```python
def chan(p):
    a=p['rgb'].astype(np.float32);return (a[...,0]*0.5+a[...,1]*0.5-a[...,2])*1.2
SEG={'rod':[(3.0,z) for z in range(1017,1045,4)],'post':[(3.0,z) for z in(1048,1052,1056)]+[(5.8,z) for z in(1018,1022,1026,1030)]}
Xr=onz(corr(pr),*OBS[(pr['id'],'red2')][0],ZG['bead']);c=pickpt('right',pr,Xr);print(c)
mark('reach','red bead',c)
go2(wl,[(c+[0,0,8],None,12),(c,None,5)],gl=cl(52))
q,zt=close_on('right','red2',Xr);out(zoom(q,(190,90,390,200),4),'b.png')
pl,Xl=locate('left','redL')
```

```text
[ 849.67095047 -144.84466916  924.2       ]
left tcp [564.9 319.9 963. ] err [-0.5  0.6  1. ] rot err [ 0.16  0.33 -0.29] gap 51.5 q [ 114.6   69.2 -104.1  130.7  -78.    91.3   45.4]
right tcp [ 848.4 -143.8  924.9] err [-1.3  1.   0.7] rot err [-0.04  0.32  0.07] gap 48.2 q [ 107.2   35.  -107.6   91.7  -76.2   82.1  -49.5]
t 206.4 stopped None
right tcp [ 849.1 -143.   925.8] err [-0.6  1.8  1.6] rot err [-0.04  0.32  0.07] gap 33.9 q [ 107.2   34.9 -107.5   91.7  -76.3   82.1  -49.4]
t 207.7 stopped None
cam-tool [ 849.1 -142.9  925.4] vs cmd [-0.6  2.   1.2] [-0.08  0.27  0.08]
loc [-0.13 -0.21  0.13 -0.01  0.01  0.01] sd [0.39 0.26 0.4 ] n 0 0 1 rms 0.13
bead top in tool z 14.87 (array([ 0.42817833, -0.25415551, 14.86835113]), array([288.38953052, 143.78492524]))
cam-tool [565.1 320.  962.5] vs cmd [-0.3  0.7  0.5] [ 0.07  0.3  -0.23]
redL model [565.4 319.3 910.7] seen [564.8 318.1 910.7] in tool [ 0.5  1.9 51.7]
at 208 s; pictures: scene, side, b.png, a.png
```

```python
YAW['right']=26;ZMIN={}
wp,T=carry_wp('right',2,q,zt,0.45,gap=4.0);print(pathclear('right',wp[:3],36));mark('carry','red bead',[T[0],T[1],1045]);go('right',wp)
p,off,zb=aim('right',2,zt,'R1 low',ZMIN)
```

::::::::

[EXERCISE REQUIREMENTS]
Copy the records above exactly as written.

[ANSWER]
```python
def chan(p):
    a=p['rgb'].astype(np.float32);return (a[...,0]*0.5+a[...,1]*0.5-a[...,2])*1.2
SEG={'rod':[(3.0,z) for z in range(1017,1045,4)],'post':[(3.0,z) for z in(1048,1052,1056)]+[(5.8,z) for z in(1018,1022,1026,1030)]}
Xr=onz(corr(pr),*OBS[(pr['id'],'red2')][0],ZG['bead']);c=pickpt('right',pr,Xr);print(c)
mark('reach','red bead',c)
go2(wl,[(c+[0,0,8],None,12),(c,None,5)],gl=cl(52))
q,zt=close_on('right','red2',Xr);out(zoom(q,(190,90,390,200),4),'b.png')
pl,Xl=locate('left','redL')
```

```text
[ 849.67095047 -144.84466916  924.2       ]
left tcp [564.9 319.9 963. ] err [-0.5  0.6  1. ] rot err [ 0.16  0.33 -0.29] gap 51.5 q [ 114.6   69.2 -104.1  130.7  -78.    91.3   45.4]
right tcp [ 848.4 -143.8  924.9] err [-1.3  1.   0.7] rot err [-0.04  0.32  0.07] gap 48.2 q [ 107.2   35.  -107.6   91.7  -76.2   82.1  -49.5]
t 206.4 stopped None
right tcp [ 849.1 -143.   925.8] err [-0.6  1.8  1.6] rot err [-0.04  0.32  0.07] gap 33.9 q [ 107.2   34.9 -107.5   91.7  -76.3   82.1  -49.4]
t 207.7 stopped None
cam-tool [ 849.1 -142.9  925.4] vs cmd [-0.6  2.   1.2] [-0.08  0.27  0.08]
loc [-0.13 -0.21  0.13 -0.01  0.01  0.01] sd [0.39 0.26 0.4 ] n 0 0 1 rms 0.13
bead top in tool z 14.87 (array([ 0.42817833, -0.25415551, 14.86835113]), array([288.38953052, 143.78492524]))
cam-tool [565.1 320.  962.5] vs cmd [-0.3  0.7  0.5] [ 0.07  0.3  -0.23]
redL model [565.4 319.3 910.7] seen [564.8 318.1 910.7] in tool [ 0.5  1.9 51.7]
at 208 s; pictures: scene, side, b.png, a.png
```

```python
YAW['right']=26;ZMIN={}
wp,T=carry_wp('right',2,q,zt,0.45,gap=4.0);print(pathclear('right',wp[:3],36));mark('carry','red bead',[T[0],T[1],1045]);go('right',wp)
p,off,zb=aim('right',2,zt,'R1 low',ZMIN)
```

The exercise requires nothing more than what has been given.